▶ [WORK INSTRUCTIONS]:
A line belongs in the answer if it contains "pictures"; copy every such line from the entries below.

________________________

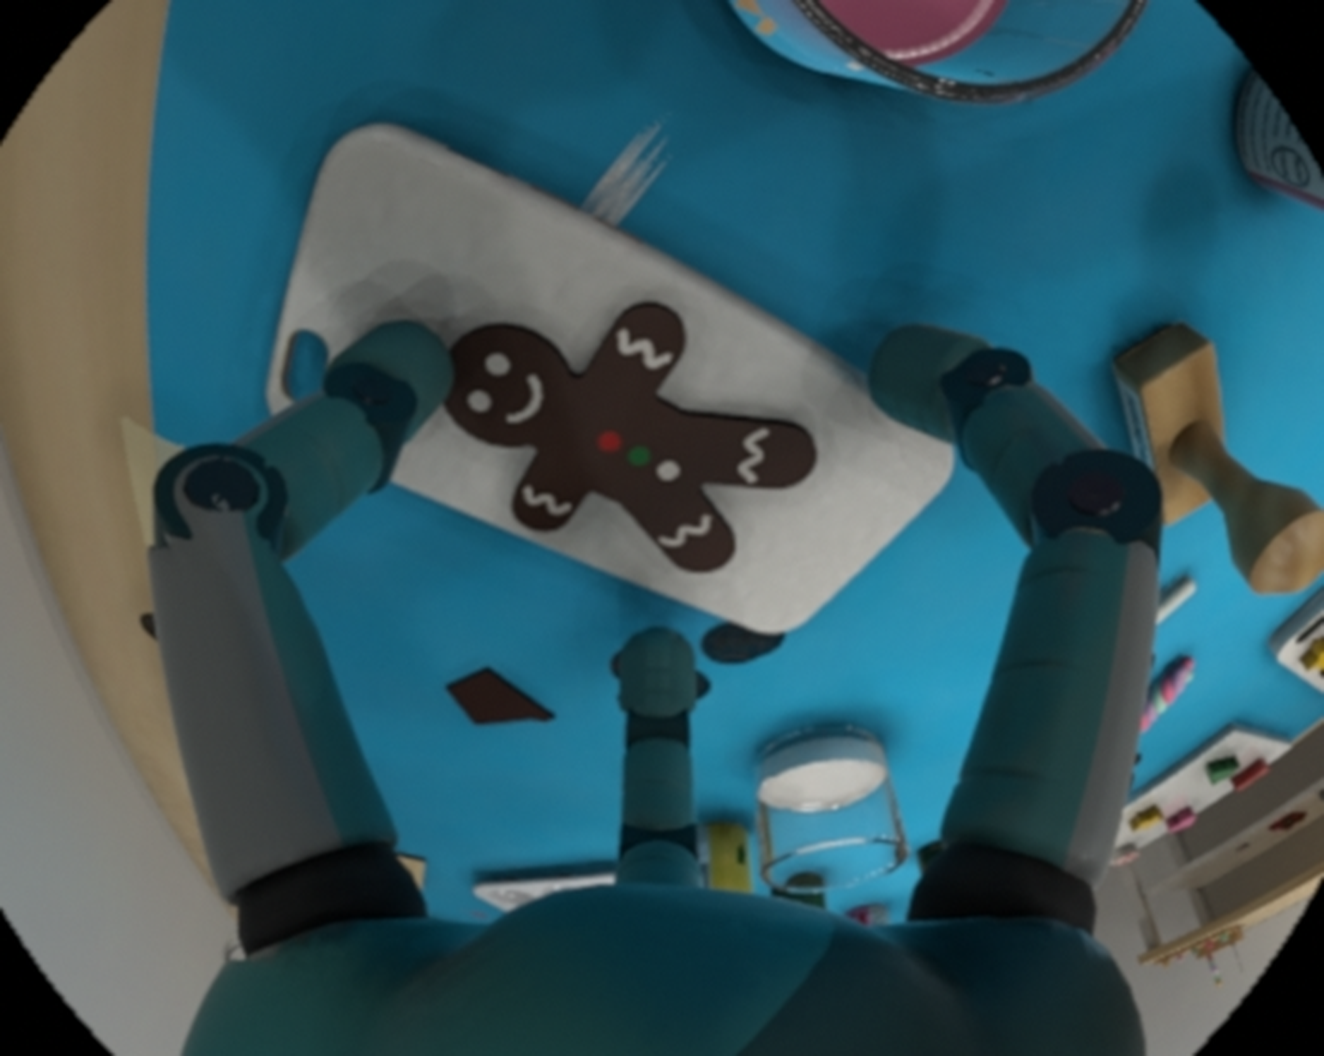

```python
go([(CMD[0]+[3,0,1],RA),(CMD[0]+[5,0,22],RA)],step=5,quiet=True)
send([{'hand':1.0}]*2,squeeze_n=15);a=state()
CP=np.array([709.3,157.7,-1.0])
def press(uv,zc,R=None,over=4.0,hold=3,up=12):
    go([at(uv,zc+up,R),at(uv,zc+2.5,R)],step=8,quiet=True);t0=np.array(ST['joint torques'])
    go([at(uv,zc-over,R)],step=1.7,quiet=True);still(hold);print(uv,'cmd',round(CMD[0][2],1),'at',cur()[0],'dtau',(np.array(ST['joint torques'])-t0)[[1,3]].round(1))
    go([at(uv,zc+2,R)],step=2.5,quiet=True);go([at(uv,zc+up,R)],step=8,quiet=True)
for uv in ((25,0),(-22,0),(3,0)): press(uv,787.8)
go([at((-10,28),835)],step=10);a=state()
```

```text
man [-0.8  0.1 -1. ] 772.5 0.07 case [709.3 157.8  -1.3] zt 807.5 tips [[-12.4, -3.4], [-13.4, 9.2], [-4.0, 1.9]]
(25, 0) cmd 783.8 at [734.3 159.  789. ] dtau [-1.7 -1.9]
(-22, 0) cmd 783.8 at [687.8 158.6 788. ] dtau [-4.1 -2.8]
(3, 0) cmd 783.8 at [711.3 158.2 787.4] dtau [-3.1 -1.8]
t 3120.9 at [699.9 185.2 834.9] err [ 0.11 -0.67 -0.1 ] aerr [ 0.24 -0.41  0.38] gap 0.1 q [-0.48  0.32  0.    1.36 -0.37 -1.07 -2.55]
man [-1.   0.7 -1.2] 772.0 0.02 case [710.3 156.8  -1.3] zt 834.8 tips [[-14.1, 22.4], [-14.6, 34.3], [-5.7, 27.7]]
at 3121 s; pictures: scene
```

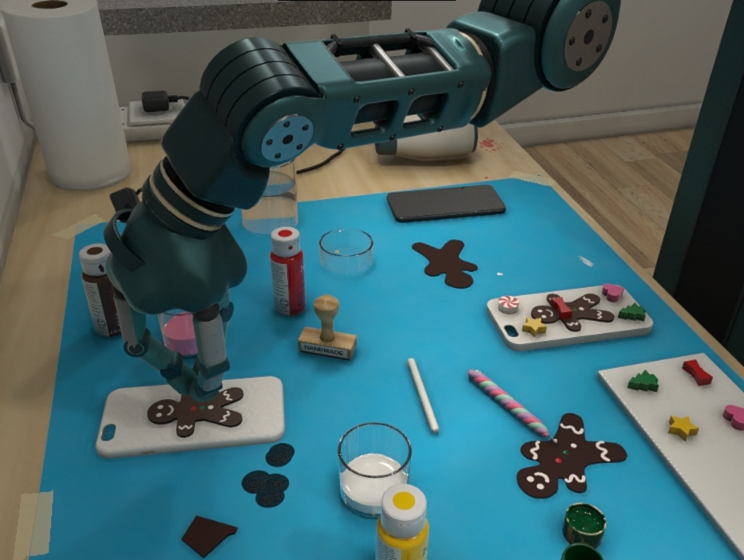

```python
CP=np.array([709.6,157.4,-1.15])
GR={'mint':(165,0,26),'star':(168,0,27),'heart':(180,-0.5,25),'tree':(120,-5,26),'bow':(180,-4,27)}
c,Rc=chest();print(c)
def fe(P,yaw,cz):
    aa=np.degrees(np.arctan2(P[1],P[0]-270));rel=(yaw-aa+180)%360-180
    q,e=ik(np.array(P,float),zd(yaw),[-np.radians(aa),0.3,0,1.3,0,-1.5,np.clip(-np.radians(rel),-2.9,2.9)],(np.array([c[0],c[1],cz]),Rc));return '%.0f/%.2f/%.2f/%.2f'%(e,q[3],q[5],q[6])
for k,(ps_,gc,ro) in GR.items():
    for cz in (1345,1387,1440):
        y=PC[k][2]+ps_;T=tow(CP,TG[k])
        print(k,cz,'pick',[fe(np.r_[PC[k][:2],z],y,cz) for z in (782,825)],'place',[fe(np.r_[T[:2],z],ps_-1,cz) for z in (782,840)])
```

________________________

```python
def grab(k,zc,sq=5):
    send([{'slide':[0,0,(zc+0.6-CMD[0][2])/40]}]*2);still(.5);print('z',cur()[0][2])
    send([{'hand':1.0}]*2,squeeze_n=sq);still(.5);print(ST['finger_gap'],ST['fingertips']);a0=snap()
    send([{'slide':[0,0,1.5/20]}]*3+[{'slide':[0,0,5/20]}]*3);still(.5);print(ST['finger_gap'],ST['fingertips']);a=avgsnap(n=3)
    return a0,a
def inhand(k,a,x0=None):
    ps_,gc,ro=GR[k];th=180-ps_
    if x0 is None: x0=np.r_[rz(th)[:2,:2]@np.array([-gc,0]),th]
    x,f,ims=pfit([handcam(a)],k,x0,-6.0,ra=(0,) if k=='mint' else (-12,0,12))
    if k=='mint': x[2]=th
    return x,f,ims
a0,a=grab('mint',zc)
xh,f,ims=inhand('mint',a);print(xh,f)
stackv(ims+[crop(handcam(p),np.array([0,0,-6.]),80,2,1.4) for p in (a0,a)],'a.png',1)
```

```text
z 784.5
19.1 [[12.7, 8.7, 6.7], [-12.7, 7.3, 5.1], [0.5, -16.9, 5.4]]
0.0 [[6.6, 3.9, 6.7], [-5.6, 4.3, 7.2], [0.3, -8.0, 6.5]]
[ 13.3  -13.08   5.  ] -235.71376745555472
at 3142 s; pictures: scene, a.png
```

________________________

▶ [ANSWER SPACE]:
at 3121 s; pictures: scene
at 3142 s; pictures: scene, a.png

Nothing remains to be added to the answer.